About

On the 11 May 2010, following a general election which gave no party an overall majority of seats in parliament, the prime-minister, Gordon Brown, resigned, bringing to an end thirteen years of Labour government in the United Kingdom.  In its place, a coalition government of the Conservative and Liberal Democrat parties was formed.  With two parties having to negotiate and compromise, many ministerial candidates had to settle with portfolios that they did not especially want.  One of these was the secretary of state for transport, Phillip Hammond, a Tory treasury man with no understanding of any form of transport except the road that his Jaguar takes from his Surrey constituency to Parliament Square.

Upon accepting the transport portfolio, Hammond announced that as transport secretary he would end Labour’s War On The Motorist.  By announcing the end of a tabloid fantasy — not only had Labour failed to adequately tackle the problems of car and road-haulage dependency, it had positively reinforced them — Hammond was positioning his department in opposition to evidence and evidence-based transport policy.  He was pledging to put Conservative ideology and tabloid-friendly announcements ahead of policies that had been shown to work.  He was pledging to be a failure, to make transport in Britain a failure, to run-down the railways, let cycling stagnate, and leave a legacy of roads even more gridlocked than they already are.
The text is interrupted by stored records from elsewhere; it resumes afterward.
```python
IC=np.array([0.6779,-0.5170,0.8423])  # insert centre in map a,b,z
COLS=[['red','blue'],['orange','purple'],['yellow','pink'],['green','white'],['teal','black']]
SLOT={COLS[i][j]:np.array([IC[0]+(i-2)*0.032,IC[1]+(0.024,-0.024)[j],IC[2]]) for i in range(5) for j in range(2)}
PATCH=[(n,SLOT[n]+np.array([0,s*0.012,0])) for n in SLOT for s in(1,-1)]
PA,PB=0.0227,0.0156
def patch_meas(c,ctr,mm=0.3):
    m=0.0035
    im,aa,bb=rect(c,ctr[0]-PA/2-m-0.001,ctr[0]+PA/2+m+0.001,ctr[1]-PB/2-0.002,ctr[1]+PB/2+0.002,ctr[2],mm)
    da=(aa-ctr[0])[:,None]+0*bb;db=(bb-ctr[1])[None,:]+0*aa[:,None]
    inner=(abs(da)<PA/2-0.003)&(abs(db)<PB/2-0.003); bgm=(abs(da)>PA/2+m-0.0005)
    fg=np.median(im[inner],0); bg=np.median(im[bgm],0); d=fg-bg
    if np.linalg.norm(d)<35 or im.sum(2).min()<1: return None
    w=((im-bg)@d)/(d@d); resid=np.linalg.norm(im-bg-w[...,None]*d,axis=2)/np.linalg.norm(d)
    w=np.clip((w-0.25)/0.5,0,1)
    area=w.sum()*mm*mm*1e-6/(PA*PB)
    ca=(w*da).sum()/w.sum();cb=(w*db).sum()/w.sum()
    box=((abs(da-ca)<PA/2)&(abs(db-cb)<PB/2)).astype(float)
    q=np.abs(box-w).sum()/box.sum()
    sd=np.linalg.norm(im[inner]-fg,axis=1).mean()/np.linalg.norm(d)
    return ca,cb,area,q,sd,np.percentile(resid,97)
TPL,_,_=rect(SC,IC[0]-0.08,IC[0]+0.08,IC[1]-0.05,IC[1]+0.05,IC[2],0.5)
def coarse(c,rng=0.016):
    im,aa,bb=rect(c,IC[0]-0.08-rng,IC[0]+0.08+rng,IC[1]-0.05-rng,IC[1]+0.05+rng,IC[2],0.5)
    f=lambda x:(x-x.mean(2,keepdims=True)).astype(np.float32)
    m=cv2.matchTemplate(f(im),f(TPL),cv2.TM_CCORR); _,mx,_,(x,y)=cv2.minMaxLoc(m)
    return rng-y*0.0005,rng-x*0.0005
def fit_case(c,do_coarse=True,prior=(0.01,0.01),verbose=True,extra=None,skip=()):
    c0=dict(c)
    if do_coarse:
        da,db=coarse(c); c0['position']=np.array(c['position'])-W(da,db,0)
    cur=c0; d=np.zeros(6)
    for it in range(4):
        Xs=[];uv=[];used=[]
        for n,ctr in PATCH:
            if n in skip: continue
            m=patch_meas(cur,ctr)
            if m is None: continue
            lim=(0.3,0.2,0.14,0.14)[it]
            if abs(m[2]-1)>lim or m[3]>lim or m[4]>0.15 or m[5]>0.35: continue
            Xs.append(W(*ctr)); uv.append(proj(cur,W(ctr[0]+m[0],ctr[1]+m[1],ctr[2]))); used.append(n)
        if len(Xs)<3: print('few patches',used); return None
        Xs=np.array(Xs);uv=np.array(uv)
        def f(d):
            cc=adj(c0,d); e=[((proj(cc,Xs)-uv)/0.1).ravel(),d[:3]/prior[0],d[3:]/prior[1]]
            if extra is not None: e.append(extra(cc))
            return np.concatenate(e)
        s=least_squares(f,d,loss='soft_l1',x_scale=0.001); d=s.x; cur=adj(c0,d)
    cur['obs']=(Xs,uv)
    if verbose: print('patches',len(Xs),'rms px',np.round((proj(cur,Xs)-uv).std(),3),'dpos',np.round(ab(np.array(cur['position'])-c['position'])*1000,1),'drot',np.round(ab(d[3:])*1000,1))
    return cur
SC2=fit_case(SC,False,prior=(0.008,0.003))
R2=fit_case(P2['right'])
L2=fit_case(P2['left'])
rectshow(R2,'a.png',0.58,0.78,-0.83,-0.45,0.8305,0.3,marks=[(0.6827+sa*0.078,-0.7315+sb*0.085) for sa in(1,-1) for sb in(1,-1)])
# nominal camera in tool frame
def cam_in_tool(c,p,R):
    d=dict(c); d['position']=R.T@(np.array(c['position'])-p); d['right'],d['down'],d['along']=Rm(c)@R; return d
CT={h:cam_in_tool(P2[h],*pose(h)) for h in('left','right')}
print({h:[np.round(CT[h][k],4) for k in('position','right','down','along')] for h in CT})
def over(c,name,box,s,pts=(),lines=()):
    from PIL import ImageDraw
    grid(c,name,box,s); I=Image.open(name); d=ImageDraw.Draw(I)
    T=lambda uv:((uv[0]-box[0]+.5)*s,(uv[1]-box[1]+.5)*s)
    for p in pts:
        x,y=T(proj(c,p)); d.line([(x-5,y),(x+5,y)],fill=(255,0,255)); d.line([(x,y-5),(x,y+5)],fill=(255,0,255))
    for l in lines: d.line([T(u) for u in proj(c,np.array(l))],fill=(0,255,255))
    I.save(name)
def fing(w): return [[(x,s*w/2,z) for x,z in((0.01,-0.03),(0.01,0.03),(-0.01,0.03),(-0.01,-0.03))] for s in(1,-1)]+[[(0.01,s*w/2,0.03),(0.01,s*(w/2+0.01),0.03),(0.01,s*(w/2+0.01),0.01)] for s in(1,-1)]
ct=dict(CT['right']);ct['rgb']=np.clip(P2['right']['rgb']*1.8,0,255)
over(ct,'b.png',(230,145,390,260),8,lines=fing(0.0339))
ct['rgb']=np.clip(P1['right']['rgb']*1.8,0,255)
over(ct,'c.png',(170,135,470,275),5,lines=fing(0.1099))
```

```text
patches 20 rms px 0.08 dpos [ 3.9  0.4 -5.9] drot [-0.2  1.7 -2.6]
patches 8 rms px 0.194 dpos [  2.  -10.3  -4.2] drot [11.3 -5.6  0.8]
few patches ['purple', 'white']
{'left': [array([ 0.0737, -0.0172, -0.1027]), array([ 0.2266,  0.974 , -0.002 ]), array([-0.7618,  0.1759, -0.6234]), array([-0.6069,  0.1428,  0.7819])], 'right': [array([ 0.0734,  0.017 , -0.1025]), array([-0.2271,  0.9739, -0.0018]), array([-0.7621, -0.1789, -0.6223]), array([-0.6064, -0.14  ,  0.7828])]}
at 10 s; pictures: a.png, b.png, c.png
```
At War With The Motorist was set up in response to Hammond’s absurd announcement.  We document the current transport situation in Britain, follow the proclamations and activities of the transport secretary and his department, as well as those of the Mayor of London and local authorities, and we seek to understand the evidence for and against competing transport policies.  We take a skeptical look at tabloid columns, and a sometimes nerdy look at transport psychology, statistics, and economics.  We’re not professional transport commentators, and are entirely independent from all transport-related industries: we are merely interested lay people.
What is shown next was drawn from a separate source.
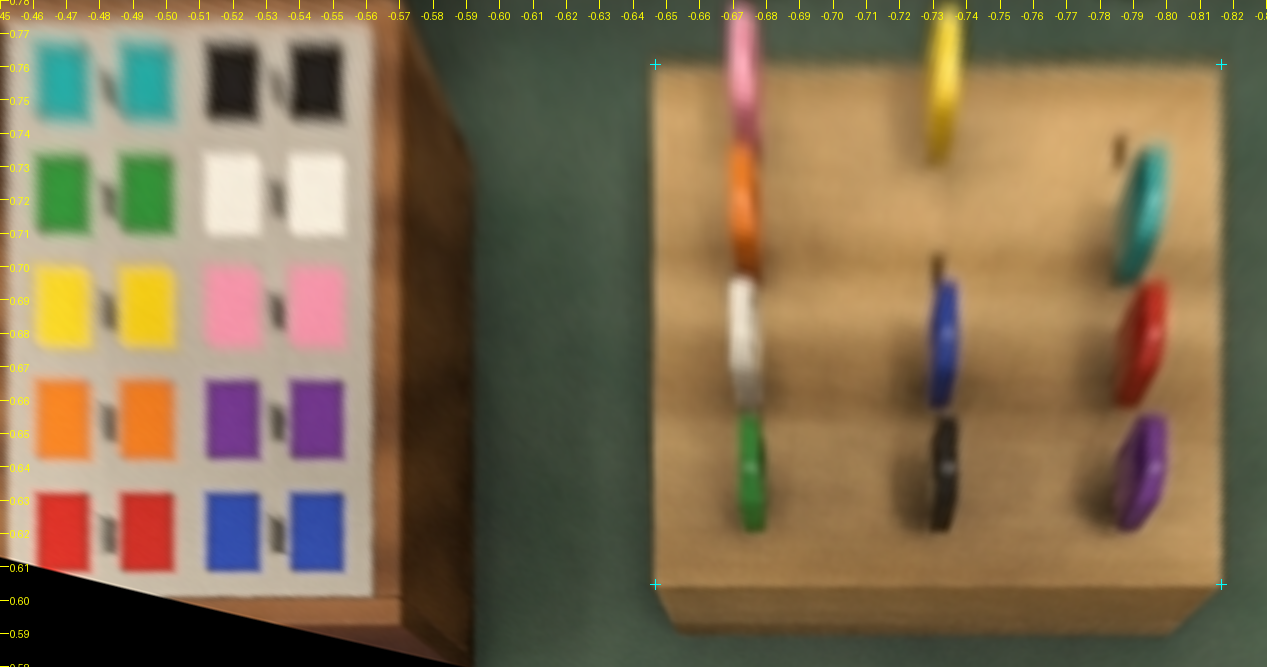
Our target audience is not the hardened Motorist.  We recognise that there is little that we can do for them.  Our aim is in part to motivate the pedestrians and cyclists and train and bus commuters who are an afterthought in Hammond’s vision.  And our aim is in part to try to make our own little voices occasionally heard between the shrill ravings of the tabloid hacks: to add to the many little people who are trying to tell politicians and planners that people want an alternative to roads and cars, not more of the same mess that we have now.

We’re always on the look-out for more people who like to spend their spare time writing accessible coverage of parliamentary reports and academic papers, or devastatingly sarcastic demolitions of Daily Mail articles.  If you have a story for us, or are interested in reporting on the war in your area, contact joe at cotch dot net.

9 thoughts on “About”

  1. Joe, AWWTM has become one of the few blogs I bother subscribing to. As a confirmed cycling commuter, greenie and self-professed ‘road safety nazi’ your entries are always worth reading. Keep it up.

  2. Thank you for this very good blog. Hammond, Pickes, Johnson et al don’t believe in planning; they don’t believe in master plans. They believe that change should coming about by market signals and nudges. It’s interesting then how they have interpreted one or two nudges as a “war on the motorist”. They really must be frightened by the signals that they are picking up!

  3. A fascinating and thought-provoking blog, even for readers marooned in the Republic of Happy Motoring. Which makes it all the more interesting that the (Google-provided) ads on every page are — more often than not — touting cars. (The Chevy Cruze seems to be a favorite at the moment.)

    Have you considered sharing a bill with Top Gear? There’s probably more money in it, and if you’re going to sleep with the enemy anyway, you might as well get the market price.

  4. I came across this link, which I thought might interest you -http://blogs.reuters.com/felix-salmon/2011/11/17/parking-datapoints-of-the-day/

    It suggests that additional car parking spaces may have harmed the growth of American cities, and reduced parking helped.

    Luke

  5. It might be time to remove the link to A Hundred and One W******s, have you followed it through lately? Think of the children!